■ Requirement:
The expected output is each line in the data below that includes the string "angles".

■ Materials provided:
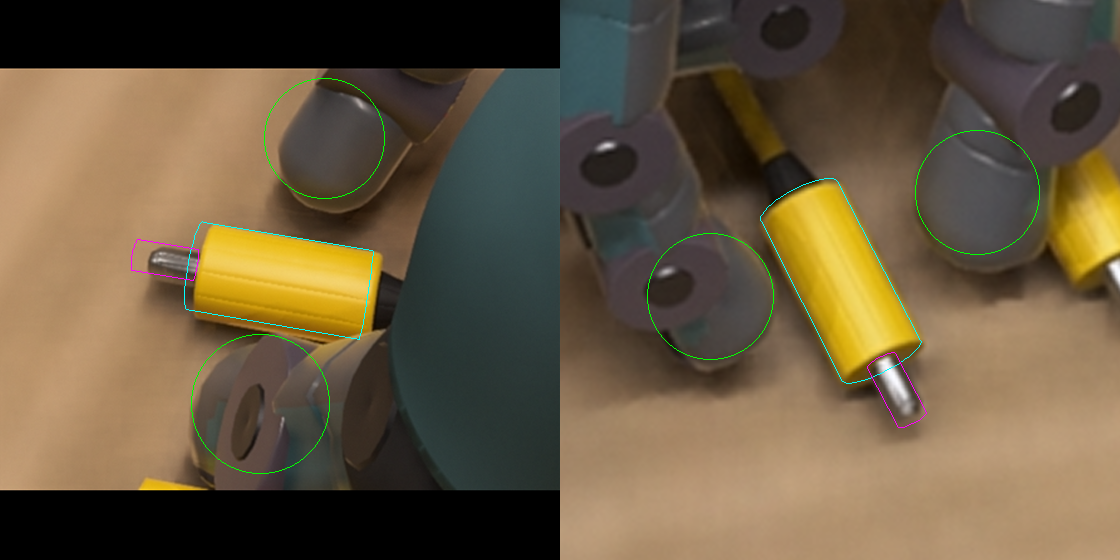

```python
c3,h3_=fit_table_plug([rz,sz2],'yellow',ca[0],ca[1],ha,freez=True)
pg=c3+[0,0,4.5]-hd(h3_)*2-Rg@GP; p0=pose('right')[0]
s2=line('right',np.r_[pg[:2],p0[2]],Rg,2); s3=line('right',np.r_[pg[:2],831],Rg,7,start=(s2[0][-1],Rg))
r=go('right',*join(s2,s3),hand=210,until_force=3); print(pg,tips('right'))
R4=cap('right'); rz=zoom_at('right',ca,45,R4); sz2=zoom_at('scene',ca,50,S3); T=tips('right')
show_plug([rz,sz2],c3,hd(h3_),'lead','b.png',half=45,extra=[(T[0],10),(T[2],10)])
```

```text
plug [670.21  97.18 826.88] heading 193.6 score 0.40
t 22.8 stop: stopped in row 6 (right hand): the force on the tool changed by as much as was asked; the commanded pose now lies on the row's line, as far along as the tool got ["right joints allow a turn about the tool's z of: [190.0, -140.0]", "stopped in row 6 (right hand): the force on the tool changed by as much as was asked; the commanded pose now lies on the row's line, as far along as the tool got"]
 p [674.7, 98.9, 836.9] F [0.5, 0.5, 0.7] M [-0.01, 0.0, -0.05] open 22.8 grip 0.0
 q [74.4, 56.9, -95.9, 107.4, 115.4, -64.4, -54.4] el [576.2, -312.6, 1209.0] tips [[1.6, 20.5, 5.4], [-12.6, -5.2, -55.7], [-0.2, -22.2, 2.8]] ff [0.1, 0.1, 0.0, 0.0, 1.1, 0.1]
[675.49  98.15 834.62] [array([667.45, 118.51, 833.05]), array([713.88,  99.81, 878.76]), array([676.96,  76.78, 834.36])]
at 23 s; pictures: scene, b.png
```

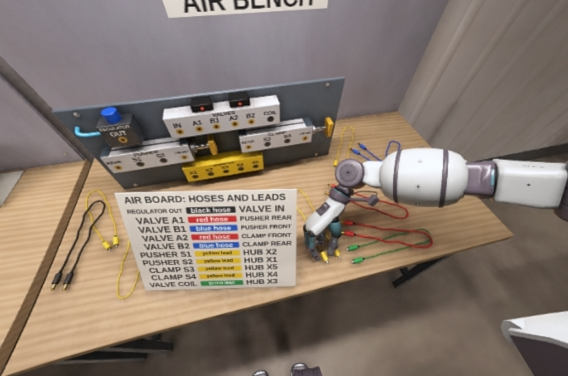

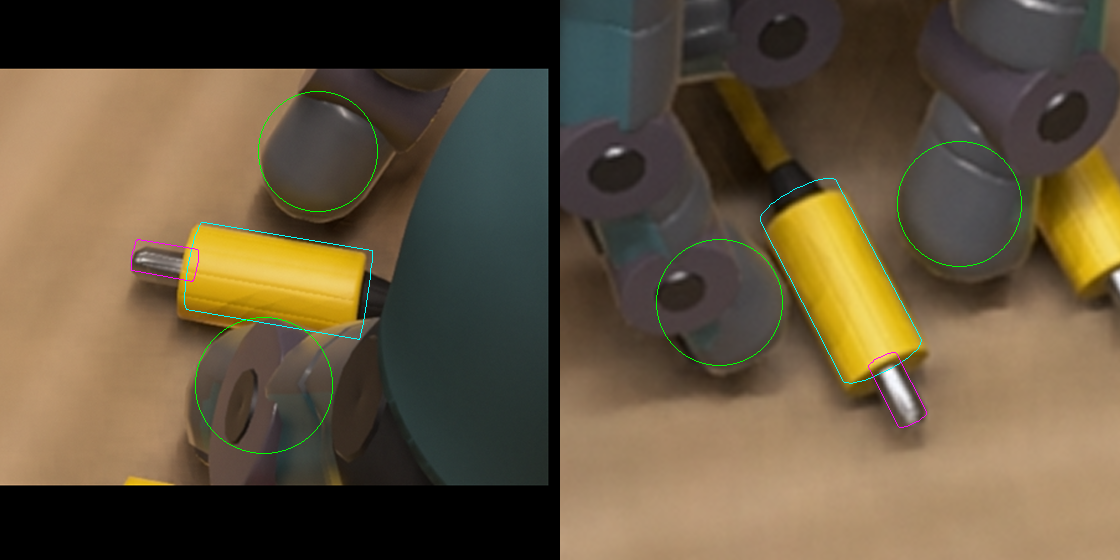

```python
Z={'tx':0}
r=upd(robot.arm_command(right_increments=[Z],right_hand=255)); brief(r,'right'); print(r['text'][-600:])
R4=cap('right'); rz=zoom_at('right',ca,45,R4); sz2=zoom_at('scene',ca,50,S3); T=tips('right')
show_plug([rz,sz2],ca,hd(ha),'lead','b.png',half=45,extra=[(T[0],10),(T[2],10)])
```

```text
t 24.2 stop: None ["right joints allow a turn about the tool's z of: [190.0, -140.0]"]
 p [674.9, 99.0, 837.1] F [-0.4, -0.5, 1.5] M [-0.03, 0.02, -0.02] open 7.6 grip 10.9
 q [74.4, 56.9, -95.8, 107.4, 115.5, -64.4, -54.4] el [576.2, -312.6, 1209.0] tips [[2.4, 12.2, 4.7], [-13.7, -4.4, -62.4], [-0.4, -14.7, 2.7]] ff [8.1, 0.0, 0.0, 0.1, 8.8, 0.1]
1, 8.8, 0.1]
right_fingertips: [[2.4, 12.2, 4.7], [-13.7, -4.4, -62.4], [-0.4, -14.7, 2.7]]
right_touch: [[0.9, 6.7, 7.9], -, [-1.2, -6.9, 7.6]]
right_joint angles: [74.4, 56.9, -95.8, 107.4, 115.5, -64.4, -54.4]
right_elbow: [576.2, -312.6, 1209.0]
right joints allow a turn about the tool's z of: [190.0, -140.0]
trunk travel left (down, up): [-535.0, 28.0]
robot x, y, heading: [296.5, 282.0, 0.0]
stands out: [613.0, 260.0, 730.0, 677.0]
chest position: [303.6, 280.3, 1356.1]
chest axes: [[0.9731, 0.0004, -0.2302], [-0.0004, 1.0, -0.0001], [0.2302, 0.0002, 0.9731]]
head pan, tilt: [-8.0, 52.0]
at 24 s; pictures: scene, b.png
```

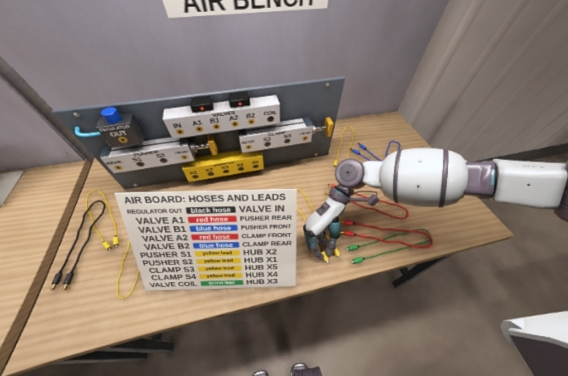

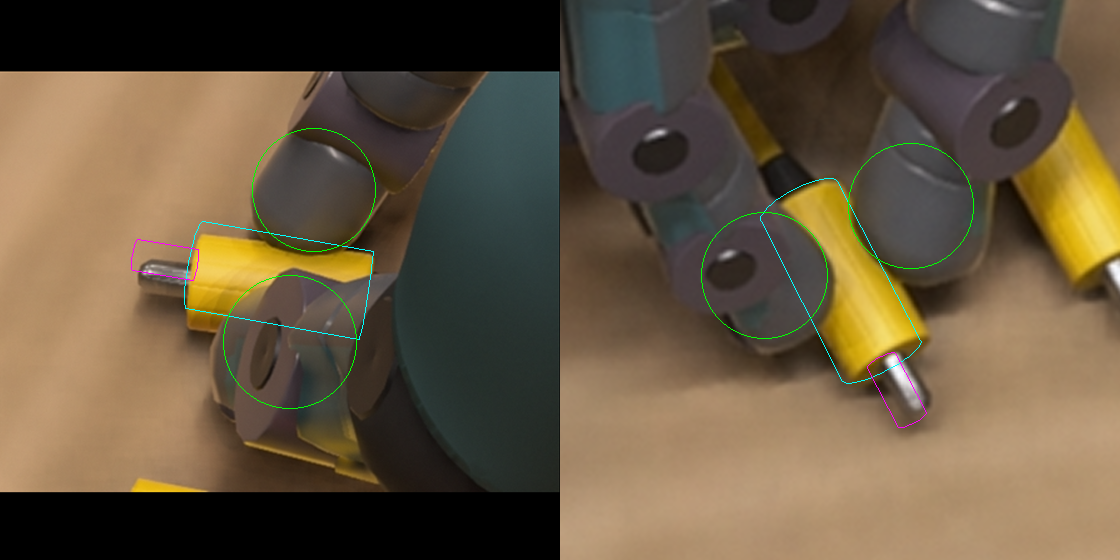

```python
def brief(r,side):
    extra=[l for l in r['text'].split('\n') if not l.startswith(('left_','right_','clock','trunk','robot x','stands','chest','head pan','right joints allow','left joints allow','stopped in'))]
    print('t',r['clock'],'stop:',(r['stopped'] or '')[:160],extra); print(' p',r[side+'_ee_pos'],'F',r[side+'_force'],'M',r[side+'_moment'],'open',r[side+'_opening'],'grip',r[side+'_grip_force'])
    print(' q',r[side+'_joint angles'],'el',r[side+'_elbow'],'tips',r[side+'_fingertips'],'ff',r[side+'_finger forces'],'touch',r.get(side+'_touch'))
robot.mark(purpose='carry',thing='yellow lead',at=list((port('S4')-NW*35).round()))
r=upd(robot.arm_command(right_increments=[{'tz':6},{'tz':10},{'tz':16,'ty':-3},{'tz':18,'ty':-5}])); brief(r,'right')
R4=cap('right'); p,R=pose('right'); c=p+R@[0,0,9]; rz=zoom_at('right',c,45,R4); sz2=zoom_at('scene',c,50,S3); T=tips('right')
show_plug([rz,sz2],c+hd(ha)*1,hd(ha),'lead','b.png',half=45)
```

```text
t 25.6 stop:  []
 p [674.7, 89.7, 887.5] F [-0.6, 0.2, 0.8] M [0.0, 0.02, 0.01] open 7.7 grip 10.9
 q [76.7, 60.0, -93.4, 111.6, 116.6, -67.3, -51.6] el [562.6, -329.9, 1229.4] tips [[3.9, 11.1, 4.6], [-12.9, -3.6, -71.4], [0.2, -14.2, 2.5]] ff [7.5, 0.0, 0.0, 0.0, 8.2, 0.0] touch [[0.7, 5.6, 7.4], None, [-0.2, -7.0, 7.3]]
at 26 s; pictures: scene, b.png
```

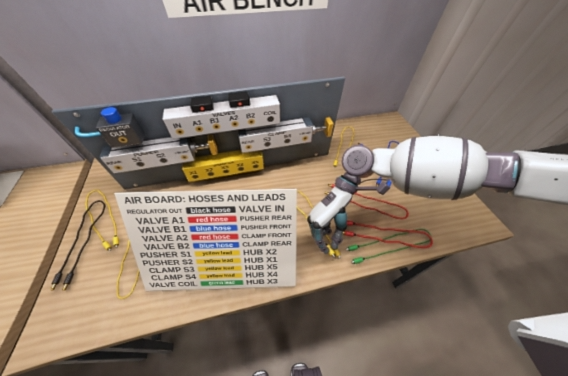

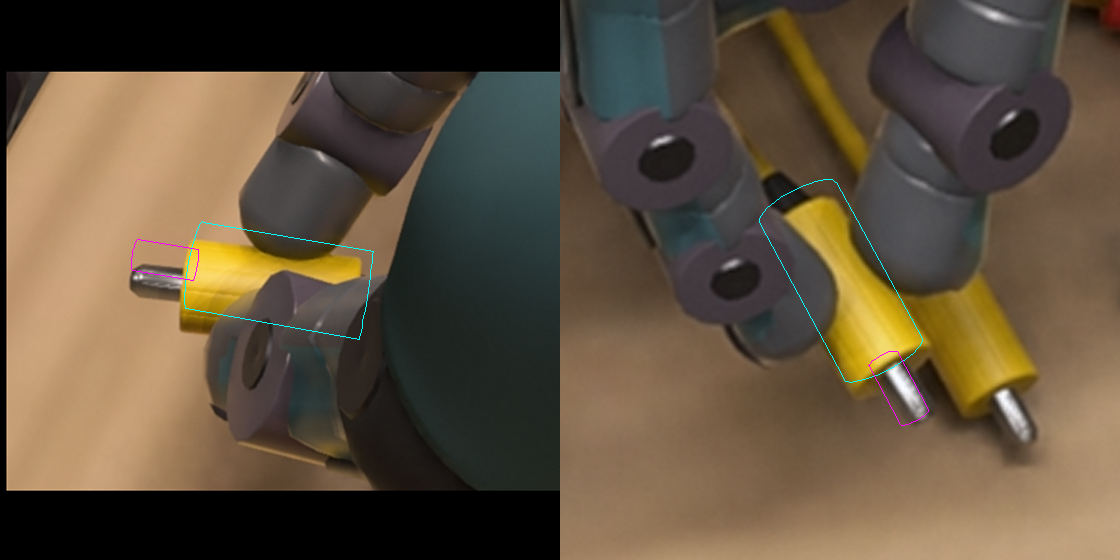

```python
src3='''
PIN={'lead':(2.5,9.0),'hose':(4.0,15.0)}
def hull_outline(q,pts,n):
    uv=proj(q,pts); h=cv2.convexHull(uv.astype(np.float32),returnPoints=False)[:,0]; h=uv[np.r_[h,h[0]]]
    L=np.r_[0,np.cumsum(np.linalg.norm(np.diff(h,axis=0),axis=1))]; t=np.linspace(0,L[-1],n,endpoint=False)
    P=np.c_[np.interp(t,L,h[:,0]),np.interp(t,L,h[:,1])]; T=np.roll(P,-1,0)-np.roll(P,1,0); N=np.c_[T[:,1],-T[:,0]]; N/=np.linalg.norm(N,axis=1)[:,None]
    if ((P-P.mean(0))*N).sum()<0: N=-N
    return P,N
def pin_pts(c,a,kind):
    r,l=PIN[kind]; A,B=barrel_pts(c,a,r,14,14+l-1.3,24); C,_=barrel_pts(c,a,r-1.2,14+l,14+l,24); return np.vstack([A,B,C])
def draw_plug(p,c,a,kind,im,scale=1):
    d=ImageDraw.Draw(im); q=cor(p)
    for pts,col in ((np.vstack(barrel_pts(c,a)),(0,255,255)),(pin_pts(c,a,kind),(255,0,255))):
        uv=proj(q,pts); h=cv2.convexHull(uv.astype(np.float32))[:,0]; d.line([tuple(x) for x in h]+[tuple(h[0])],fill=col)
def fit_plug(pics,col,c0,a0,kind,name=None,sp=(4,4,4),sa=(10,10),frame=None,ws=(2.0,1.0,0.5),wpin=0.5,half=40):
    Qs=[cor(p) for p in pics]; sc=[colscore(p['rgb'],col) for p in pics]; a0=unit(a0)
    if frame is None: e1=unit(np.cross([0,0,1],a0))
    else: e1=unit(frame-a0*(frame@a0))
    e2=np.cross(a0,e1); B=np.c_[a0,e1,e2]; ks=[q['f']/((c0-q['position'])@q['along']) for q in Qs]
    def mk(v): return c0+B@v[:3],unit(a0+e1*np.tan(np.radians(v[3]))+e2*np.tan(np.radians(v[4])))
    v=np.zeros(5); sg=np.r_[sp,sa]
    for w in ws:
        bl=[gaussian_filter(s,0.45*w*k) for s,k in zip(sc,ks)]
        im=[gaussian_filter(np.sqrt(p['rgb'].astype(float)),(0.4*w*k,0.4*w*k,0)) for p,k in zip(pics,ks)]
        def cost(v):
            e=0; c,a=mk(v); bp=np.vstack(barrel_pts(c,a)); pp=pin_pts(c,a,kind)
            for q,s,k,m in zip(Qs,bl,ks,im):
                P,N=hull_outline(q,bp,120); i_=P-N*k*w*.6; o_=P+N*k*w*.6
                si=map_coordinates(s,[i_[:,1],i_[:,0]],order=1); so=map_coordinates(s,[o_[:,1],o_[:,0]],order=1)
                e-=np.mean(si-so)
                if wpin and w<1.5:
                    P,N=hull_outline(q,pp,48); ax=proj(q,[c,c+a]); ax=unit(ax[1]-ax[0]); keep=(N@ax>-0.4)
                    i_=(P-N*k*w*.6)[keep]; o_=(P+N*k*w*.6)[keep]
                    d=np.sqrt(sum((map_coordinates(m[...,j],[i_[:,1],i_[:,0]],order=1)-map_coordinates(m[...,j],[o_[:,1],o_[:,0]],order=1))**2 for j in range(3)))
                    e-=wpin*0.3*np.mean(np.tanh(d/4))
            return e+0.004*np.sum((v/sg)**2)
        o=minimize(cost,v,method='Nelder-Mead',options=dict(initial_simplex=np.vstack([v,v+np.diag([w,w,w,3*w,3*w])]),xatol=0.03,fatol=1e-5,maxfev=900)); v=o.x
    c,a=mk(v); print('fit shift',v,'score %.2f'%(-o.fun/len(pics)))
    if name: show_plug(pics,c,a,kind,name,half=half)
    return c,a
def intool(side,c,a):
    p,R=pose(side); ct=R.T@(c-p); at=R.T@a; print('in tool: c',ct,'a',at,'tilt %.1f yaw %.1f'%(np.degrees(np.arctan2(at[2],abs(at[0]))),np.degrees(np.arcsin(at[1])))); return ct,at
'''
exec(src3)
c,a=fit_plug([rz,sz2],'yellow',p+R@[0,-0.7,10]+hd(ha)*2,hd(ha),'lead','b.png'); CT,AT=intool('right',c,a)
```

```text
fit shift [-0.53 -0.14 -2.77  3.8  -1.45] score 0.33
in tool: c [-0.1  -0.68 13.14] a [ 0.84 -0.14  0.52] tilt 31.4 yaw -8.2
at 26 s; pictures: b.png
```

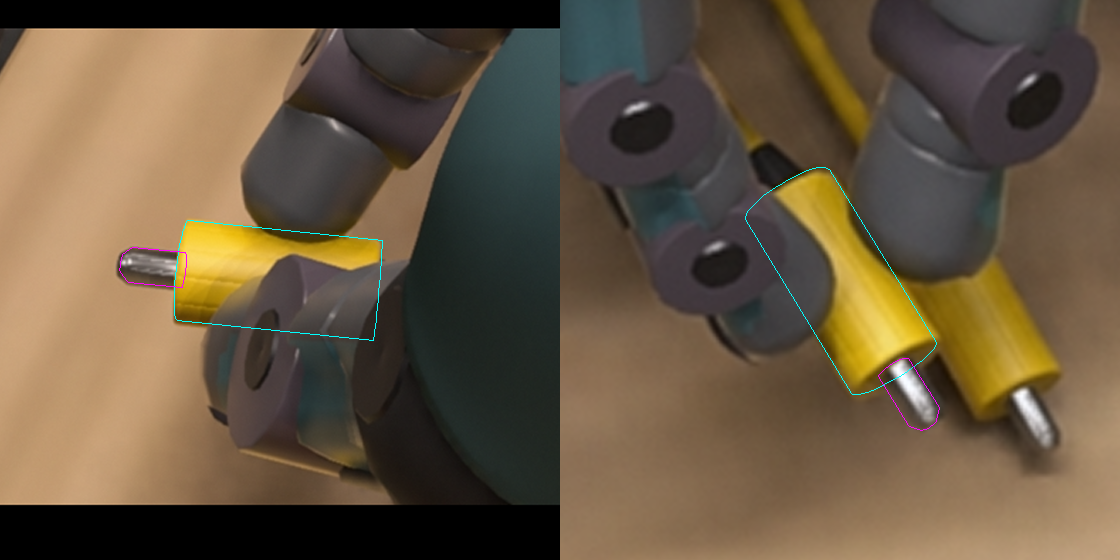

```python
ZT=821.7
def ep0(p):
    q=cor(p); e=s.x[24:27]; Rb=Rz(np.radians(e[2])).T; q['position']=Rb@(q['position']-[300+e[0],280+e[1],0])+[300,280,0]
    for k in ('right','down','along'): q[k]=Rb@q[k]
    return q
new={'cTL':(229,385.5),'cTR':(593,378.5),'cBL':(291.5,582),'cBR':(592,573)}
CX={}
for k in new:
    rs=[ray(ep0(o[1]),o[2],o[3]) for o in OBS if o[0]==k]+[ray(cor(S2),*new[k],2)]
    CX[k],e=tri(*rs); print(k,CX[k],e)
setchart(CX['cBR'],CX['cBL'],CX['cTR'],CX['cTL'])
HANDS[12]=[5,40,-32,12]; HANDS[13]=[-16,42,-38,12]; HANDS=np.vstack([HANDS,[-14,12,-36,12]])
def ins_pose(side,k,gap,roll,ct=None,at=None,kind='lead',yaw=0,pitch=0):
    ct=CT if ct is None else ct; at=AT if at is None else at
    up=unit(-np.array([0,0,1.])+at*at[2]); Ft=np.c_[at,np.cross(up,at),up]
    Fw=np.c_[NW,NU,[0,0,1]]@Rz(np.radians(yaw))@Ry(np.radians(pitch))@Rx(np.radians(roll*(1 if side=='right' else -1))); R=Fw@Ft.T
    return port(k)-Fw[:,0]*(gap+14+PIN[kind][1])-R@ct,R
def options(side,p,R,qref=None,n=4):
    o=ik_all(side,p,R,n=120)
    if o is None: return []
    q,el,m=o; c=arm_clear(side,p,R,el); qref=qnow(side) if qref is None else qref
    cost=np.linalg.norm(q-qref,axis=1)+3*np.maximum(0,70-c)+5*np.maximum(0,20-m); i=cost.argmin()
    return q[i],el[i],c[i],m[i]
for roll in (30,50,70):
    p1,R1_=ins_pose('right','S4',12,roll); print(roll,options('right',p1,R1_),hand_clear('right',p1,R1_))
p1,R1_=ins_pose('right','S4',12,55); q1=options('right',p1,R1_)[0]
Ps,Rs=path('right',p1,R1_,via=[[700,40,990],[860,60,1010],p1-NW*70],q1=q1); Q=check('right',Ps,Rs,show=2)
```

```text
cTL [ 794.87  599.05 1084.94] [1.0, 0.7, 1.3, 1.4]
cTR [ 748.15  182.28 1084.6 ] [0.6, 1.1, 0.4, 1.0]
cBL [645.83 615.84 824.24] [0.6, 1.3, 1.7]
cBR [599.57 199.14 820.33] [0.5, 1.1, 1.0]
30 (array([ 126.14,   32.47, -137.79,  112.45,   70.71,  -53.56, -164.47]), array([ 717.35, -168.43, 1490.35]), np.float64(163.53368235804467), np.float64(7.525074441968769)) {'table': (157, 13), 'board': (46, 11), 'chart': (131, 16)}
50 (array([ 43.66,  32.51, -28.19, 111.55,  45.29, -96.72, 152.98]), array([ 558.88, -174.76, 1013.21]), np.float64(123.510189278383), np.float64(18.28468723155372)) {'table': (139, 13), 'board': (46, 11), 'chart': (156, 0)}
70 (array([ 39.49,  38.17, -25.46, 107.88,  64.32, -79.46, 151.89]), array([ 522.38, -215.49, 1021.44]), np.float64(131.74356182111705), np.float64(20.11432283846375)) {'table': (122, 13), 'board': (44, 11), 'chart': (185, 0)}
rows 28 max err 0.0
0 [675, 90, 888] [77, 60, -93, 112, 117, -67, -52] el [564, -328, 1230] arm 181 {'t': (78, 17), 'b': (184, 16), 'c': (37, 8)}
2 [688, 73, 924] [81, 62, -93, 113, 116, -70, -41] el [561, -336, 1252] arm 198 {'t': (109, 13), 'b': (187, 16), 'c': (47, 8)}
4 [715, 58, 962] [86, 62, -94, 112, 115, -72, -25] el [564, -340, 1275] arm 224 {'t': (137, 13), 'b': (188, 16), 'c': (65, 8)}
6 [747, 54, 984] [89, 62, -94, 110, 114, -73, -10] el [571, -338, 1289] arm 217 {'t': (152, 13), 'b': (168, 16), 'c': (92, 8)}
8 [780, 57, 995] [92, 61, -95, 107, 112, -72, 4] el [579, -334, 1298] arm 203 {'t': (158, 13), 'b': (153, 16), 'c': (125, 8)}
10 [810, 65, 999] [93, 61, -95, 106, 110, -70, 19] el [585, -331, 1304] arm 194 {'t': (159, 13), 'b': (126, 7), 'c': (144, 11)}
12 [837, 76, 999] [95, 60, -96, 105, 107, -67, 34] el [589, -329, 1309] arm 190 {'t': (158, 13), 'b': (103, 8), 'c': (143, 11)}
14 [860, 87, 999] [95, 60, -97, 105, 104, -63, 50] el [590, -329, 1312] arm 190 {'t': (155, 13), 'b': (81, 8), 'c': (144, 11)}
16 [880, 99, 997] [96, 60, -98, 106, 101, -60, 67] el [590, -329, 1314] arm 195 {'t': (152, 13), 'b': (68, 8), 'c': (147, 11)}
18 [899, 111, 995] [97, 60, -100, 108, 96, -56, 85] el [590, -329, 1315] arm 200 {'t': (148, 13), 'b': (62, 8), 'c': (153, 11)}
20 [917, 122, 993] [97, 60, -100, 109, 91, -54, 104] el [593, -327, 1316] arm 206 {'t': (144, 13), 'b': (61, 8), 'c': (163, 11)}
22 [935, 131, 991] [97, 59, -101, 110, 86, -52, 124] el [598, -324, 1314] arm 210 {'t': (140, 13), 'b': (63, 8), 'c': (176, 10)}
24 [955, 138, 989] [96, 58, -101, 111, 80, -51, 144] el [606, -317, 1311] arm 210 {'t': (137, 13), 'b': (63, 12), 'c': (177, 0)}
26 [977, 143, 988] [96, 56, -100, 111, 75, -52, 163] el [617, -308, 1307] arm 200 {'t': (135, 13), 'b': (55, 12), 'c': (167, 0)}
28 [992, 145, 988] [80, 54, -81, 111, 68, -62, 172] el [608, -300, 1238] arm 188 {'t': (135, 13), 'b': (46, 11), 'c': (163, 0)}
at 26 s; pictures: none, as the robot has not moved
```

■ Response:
right_joint angles: [74.4, 56.9, -95.8, 107.4, 115.5, -64.4, -54.4]
    print(' q',r[side+'_joint angles'],'el',r[side+'_elbow'],'tips',r[side+'_fingertips'],'ff',r[side+'_finger forces'],'touch',r.get(side+'_touch'))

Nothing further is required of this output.